Citigroup: Assets Aren't Money


When I was a teenager, one of the other students at the school I went to was driven in every day in a limousine. Impressed by how rich he must be, I once mentioned how nice it must be to be so wealthy. His response surprised me. Quietly he said "we're not as well off as you might think. It's all based on debt and we don't have a lot of cash."

I didn't, honestly, entirely understand what he was saying, back then. Citigroup apparently didn't either, but it's learning:

Citigroup Inc., seeking to restore investor confidence amid massive losses due in credit markets and a lack of permanent leadership, is receiving a $7.5 billion capital infusion from the investment arm of the Abu Dhabi government...

...Investors have increasingly expressed concerns about Citigroup's "tier 1" capital levels -- a common measure of a bank's capital adequacy -- which for the first time in years fell below its 7.5% target in the third quarter. Although the bank is still considered to be well capitalized, investors worried that Citigroup would be forced to cut its dividend.

Citigroup officials repeatedly denied that was the case and said it was taking steps to restore the capital levels by the middle of 2008. This investment will help it achieve that goal.

In english, Citi doesn't have enough cash, or cash equivlaents on hand to maintain its ratio of capital to debt. Sure, it's worth far, far more than 7.5 billion, but much of that is in assets that are illiquid, whose value is based on "modeling" and are suspect. Or, odds are, both - illiquid and overvalued on the books.

None of that matters as long as people are willing to give you credit, and buy your assets at "book" price. But when people start saying "In God We Trust, All Others Pay Cash" as those who came out of the Depression were wont to do, and financial institutions even today tend to do during a crisis--suddenly your theoretical net worth becomes a lot less meaningful and what matters is how much cash, cash equivalents and near cash instruments you have.

Citi doesn't have enough. And this won't be the last infusion they need.

Oh yeah, and I wouldn't bet on them maintaining divdends, either. Nor, if I were an investor, would I want them to.


Ian Welsh November 27, 2007 - 6:05am
( categories: Miscellany )

In the corporate world this implies Citi carries a junk bond rating. Rather shocking for a major U.S. bank which technically is several levels higher than junk bond ratings from S&P or Moody's. Perhaps with all the option features embedded in the deal (like mandatory convertibility to shares) Abu Dhabi is entitled to additional compensation, but the combination of high dividend and 5% ownership being transferred to Abu Dhabi looks like desperation on the part of Citibank.

With this deal, over 10% of Citigroup is owned by powerful Arab interests.
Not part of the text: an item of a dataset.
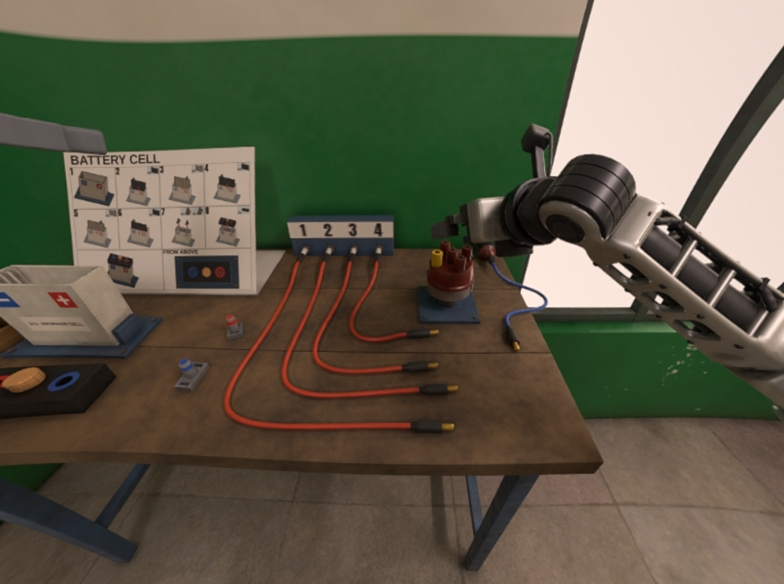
It's curious that there is no public uproar about this, but then again the public probably has very little affection for these large U.S. banks.

Numerian November 27, 2007 - 9:28am

This was predicted several years ago by astute observers (or maybe just folks who had a bit of common sense when everyone else was going crazy with greed). Petroleum producers flush with petro dollars and Asian SWF's top-heavy with offshore dollars are now repatriating them not by buying US debt instruments but by picking up choice US assets at deep discounts. When this first started to happen a couple of months ago Hank the Hammer called foul. I guess the Arabs and Asians didn't hear him, or it fell on deaf ears. I can't wait until Russia and maybe Venezuela step up to the table, too. Then there will really be some howling.
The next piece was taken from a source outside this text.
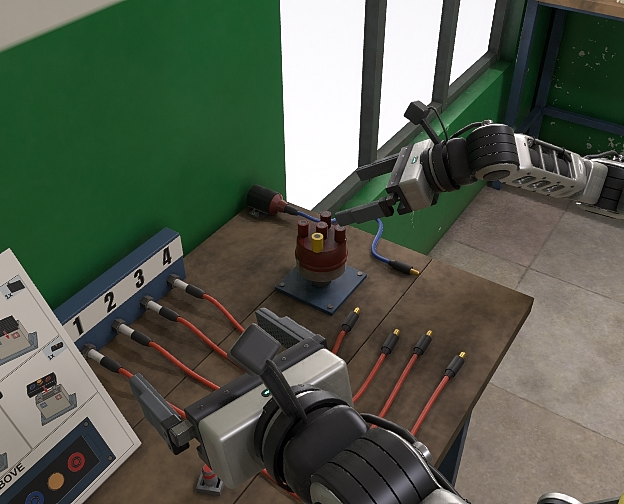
tjfxh November 27, 2007 - 6:16pm

The 11% bonds convert to stock after 3 years using a conversion rate that is up to 25% above the current stock price. In effect they are issuing stock at today's price without triggering another drop by diluting.
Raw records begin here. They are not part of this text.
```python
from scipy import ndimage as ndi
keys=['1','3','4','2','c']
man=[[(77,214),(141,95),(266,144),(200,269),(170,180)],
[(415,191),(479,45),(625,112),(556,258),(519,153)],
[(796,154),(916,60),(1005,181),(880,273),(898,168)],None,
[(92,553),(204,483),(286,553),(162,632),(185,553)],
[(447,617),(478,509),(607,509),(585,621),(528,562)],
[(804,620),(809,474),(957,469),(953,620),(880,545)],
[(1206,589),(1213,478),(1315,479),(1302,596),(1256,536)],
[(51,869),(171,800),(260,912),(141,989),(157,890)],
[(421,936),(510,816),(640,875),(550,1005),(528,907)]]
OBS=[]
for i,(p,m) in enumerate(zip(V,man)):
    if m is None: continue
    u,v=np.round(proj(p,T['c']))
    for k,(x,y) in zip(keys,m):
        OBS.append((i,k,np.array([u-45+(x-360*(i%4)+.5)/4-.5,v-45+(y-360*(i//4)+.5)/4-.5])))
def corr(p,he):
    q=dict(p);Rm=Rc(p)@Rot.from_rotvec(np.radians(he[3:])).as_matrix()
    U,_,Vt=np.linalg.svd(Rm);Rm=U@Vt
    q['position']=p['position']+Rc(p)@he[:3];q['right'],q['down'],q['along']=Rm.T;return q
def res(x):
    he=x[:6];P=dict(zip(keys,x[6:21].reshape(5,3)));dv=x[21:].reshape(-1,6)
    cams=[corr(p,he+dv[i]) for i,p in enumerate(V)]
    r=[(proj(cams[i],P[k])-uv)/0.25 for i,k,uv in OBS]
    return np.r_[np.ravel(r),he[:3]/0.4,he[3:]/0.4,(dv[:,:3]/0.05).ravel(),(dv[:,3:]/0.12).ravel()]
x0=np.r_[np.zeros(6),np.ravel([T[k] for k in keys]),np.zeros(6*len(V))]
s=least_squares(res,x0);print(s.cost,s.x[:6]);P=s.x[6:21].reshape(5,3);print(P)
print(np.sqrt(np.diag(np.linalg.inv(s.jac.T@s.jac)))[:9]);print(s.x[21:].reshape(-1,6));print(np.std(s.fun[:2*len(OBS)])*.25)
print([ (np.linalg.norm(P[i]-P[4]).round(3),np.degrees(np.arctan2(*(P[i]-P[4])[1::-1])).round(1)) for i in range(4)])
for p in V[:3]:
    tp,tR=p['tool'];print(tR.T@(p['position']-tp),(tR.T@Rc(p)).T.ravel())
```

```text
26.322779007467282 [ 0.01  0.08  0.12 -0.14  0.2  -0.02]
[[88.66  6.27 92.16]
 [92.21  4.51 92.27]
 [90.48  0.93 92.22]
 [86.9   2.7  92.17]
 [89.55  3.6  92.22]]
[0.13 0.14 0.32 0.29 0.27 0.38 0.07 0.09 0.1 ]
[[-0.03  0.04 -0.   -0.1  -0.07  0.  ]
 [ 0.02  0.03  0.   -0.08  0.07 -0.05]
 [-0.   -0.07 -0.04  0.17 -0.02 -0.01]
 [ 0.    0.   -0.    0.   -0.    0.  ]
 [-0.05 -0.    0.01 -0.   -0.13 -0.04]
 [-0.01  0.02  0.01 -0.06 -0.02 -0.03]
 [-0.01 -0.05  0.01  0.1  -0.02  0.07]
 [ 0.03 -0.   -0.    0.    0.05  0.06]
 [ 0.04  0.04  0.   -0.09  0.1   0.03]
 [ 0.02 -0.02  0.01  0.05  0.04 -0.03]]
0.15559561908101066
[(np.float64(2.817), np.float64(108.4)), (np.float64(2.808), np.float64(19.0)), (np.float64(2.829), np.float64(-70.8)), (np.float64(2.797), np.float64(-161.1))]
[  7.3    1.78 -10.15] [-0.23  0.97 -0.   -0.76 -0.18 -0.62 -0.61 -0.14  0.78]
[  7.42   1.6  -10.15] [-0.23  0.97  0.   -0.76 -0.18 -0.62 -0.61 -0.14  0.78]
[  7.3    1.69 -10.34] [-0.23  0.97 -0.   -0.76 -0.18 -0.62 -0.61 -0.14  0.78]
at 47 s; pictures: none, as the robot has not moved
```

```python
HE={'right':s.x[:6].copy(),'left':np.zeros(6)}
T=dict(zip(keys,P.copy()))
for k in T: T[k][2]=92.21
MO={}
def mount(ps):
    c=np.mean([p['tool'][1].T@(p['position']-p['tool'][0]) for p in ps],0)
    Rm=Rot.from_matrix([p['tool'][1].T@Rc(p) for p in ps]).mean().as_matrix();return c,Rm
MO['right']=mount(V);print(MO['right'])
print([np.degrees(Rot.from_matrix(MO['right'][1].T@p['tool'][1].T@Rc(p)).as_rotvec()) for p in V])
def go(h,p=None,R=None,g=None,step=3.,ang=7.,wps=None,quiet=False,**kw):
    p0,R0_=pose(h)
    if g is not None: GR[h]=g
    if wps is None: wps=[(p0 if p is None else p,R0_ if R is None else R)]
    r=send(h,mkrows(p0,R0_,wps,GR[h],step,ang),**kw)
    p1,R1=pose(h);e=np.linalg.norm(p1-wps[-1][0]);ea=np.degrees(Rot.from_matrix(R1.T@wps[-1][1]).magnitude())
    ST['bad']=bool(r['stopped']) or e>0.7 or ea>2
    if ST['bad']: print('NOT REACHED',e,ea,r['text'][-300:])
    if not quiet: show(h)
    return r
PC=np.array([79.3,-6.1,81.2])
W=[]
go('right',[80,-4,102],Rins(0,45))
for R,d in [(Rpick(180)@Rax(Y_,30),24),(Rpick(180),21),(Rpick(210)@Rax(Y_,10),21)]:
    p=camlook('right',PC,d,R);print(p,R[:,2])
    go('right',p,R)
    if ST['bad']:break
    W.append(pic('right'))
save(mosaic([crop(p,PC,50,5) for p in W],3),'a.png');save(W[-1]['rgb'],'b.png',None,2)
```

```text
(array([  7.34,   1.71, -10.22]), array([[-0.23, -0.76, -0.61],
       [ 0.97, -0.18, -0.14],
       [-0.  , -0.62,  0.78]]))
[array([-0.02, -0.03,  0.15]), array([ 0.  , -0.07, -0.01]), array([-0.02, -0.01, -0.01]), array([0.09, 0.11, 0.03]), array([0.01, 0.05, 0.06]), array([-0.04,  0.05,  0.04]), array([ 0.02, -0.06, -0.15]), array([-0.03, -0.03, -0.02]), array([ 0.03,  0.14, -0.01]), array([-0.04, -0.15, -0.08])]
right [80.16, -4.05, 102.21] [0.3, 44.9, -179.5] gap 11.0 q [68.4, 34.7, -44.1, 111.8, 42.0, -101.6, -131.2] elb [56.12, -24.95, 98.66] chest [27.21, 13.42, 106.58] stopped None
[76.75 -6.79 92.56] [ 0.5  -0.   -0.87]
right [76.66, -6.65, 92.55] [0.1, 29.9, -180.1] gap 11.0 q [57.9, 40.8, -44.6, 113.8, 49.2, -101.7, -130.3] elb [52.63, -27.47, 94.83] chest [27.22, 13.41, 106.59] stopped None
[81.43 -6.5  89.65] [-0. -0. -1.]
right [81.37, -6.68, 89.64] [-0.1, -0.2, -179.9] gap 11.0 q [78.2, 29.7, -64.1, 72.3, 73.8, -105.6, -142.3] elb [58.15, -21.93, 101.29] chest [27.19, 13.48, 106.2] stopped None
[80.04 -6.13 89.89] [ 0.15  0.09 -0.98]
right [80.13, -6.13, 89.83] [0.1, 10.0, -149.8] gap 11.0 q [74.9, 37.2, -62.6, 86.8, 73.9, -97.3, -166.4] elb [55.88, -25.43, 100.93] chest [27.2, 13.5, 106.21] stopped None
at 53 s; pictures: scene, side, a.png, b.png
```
The fact of the current stock price being 40% below the price 3 months ago on the other hand ...

tfisb November 27, 2007 - 7:15pm

By Michael Patterson and Elizabeth Stanton

Nov. 27 (Bloomberg) -- U.S. stock-index futures climbed, pointing to a rebound from the market's first 10 percent drop in four years, after Citigroup Inc. said it will receive a $7.5 billion cash infusion from Abu Dhabi's government.

Citigroup, which has slumped 47 percent this year, advanced after the largest U.S. bank said it will sell a stake of as much as 4.9 percent to the Abu Dhabi Investment Authority. Bank of America Corp. and JPMorgan Chase & Co., the biggest U.S. banks after Citigroup, gained in European trading.

``The message we're getting here is that there's someone out there who believes that Citibank is a great investment at these prices,'' said Scott Rothbort, president of Lakeview Asset Management in Millburn, New Jersey.

Standard & Poor's 500 Index futures expiring in December rose 9.7, or 0.7 percent, to 1,419 at 9:16 a.m. in New York. The S&P 500 yesterday extended its drop from an Oct. 9 record to 10.1 percent, marking the first ``correction'' since 2003. Dow Jones Industrial Average futures today increased 63 to 12,835, while Nasdaq-100 Index futures added 14.75 to 2,014.75.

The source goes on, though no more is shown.